Это был крепкий седовласый скульптор с многочисленными званиями за огромные монументальные комплексы в память больших революционных деятелей. Он представился Костей. Но меня все время тянуло узнать его отчество и назвать его не так запанибрата. Во-первых, называть народного художника СССР Костиком, у меня язык поворачивался с трудом. Во-вторых, Костику уже было за пятьдесят, а его дочка была всего года на три младше меня. И надо признаться, что до конца отдыха я старался называть его не по имени, а неопределенно с помощью местоимений. Хотя для этого потом появились совсем иные причины. Но об этом позднее…
Были и другие люди. Но они приходили, уходили, снова приходили. Но те, о ком я рассказал, как-то сохранили ядро нашей компании с начала, в продолжении и в завершении нашего отдыха.
Глава 5
Этот крест у меня с детства. Как не пытайся уберечься, где-то на третий день отпуска у моря, либо сгоришь, либо простудишься. А хуже – и то и другое вместе. Унылое состояние…
И уже море не радует. И теплый солоноватый воздух раздражает. Еда не в радость. Ходить лень, а уж в горку к дому подниматься – просто пытка. Женские тела и пламенные взгляды перестают занимать прежнее внимание.
Остается одно – впасть в растительное состояние.
Что к вечеру третьего дня и сделал. Правда на сей раз простуда лишь слегка была обозначена совсем легким насморком. А вот спина подгорела чувствительно.
Илья и Ленка, моя супружеская пара, отправились на вечерний променад с развлечениями, предварительно обтерев мои покрасневшие плечи и лопатки домашней сметаной (Илья сбегал на рынок, а Лена обмазывала). А я, как только они ушли, улегся на свою рублевую раскладушку. Почему-то в голове крутилась дурацкая детская считалка в моей интерпретации: «На златом крыльце лежали…»
Но лежал я на старом, совсем не «златом» крыльце, один и дальше одной строчки считалки дело не пошло.
Мыслей – никаких. И это состояние мне понемногу начинало нравиться. А раздражение и недомогание, наоборот, отступать.
Я валялся, смотря на кончики высоких кипарисов, которые погружались в быстро свалившуюся темноту. Верхний ветер качал их острые вершины. И там, где они касались темноты, вспыхивали звезды, как маленькие дырки в темно-темно синем полотне ночи.
Начали приходить философские мысли о вечном, о стремлении к гармонии бытия, о разумности устройства природы, без суеты и сиюминутности.

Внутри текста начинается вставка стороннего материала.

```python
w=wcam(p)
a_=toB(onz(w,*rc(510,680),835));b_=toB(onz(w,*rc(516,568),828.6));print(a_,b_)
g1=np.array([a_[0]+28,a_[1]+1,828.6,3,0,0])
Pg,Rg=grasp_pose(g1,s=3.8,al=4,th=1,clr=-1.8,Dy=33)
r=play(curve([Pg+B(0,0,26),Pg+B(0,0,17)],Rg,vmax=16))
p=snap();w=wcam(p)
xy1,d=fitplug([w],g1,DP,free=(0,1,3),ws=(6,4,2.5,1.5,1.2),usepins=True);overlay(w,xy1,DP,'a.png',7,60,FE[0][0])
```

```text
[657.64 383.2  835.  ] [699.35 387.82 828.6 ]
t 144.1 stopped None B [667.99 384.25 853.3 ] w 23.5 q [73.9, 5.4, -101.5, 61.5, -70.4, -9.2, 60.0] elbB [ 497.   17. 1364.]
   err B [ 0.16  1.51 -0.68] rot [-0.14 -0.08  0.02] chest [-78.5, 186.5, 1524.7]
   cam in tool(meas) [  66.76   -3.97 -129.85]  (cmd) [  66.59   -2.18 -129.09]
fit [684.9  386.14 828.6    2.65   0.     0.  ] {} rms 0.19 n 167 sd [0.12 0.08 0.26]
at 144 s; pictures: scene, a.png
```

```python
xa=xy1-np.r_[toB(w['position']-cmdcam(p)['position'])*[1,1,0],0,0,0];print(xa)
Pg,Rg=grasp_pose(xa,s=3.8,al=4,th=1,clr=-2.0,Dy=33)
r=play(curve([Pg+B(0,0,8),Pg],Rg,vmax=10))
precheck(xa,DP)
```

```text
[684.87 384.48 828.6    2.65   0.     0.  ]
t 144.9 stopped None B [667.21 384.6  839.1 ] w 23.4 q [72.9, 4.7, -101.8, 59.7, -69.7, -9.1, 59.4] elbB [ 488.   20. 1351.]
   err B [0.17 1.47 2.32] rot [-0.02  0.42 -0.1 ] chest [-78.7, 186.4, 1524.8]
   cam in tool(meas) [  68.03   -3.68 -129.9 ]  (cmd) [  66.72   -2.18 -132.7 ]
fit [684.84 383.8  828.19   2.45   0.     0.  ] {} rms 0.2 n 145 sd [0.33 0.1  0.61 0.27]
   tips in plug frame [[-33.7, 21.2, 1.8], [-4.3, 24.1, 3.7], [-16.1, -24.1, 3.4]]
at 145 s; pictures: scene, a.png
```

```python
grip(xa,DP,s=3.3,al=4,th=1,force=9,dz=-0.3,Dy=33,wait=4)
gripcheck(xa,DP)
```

И в тот момент, когда я подошел к размышлениям о никчемности суеты самоутверждения через пустые хлопоты для удовлетворения собственной похоти и необходимости изменения взгляда на женщин и отношений к ним, появилась … женщина.
Женщину звали Галя. И появляться она в это время не должна была. Поэтому я в первое мгновение подумал, что уже сплю. А она почему-то появилась во сне.
– Привет, – сказал сон. – Ты чего валяешься? Заболел.
– Нет. Отдыхаю, – чуть соврал я, и все мои созерцательно-философские построения тут же рассыпались. Галя была не сном, а самой натуральной реальностью, с которой вполне можно поболтать.
То, что она появилась на пороге, само по себе удивительным не было. В доме, где мы сняли койки, как я уже рассказывал, была еще одна комната. В ней еще задолго до нашего приезда жили три девчонки-подружки. Внешности средней, воспитания – стандартного. Приехали они из Киева. Наши отношения с ними можно было определить, как соседско-шапочные. Да и другими, пожалуй, быть не могли. Во-первых, они с утра, проснувшись и умывшись, тут же куда-то улетали и проявлялись к ночи, сразу ложась спать. Во-вторых, уж слишком разные круги общения. Может, будь они чуть посимпатичнее, кто-то из них вполне мог бы привлечь и особое внимание, что быстро разрушило «сословно-круговые» предрассудки. Но не случилось. Надо, правда заметить, что та самая Галя, которая рассыпала мои возвышенные раздумья, была самой привлекательной из этой троицы.